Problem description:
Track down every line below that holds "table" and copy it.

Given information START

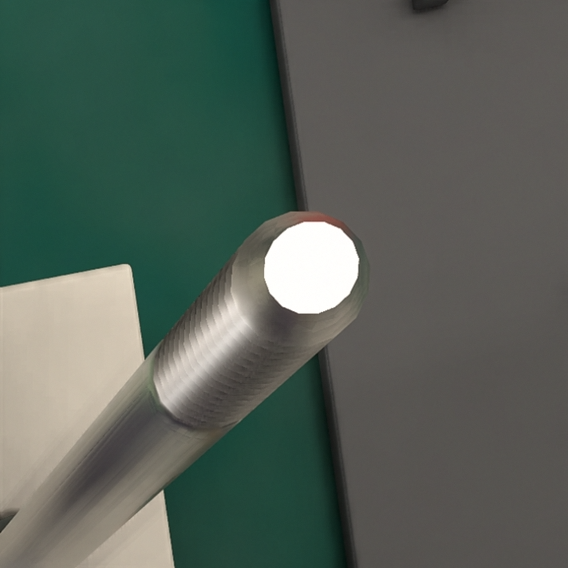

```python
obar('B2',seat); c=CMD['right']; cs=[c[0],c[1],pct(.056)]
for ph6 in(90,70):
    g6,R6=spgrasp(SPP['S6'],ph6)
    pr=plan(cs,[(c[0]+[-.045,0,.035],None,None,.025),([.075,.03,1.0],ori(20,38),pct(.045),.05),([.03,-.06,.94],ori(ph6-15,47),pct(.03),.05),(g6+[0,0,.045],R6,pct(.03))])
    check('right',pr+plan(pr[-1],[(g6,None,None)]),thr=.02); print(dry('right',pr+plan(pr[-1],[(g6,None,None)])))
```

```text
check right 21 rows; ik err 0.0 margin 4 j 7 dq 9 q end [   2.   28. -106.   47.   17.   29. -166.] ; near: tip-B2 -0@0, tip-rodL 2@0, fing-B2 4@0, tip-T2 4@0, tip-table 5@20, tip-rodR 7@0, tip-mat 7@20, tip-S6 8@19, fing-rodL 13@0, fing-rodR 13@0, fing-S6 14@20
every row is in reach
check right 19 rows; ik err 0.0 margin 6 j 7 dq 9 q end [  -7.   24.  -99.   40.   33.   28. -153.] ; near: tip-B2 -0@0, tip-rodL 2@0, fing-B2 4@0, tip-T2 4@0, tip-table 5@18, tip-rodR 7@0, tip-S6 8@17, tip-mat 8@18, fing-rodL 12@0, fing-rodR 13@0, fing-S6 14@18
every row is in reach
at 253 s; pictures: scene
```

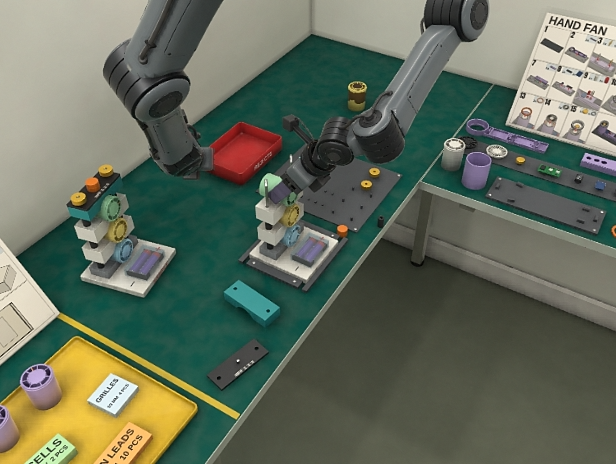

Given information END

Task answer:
check right 21 rows; ik err 0.0 margin 4 j 7 dq 9 q end [   2.   28. -106.   47.   17.   29. -166.] ; near: tip-B2 -0@0, tip-rodL 2@0, fing-B2 4@0, tip-T2 4@0, tip-table 5@20, tip-rodR 7@0, tip-mat 7@20, tip-S6 8@19, fing-rodL 13@0, fing-rodR 13@0, fing-S6 14@20
check right 19 rows; ik err 0.0 margin 6 j 7 dq 9 q end [  -7.   24.  -99.   40.   33.   28. -153.] ; near: tip-B2 -0@0, tip-rodL 2@0, fing-B2 4@0, tip-T2 4@0, tip-table 5@18, tip-rodR 7@0, tip-S6 8@17, tip-mat 8@18, fing-rodL 12@0, fing-rodR 13@0, fing-S6 14@18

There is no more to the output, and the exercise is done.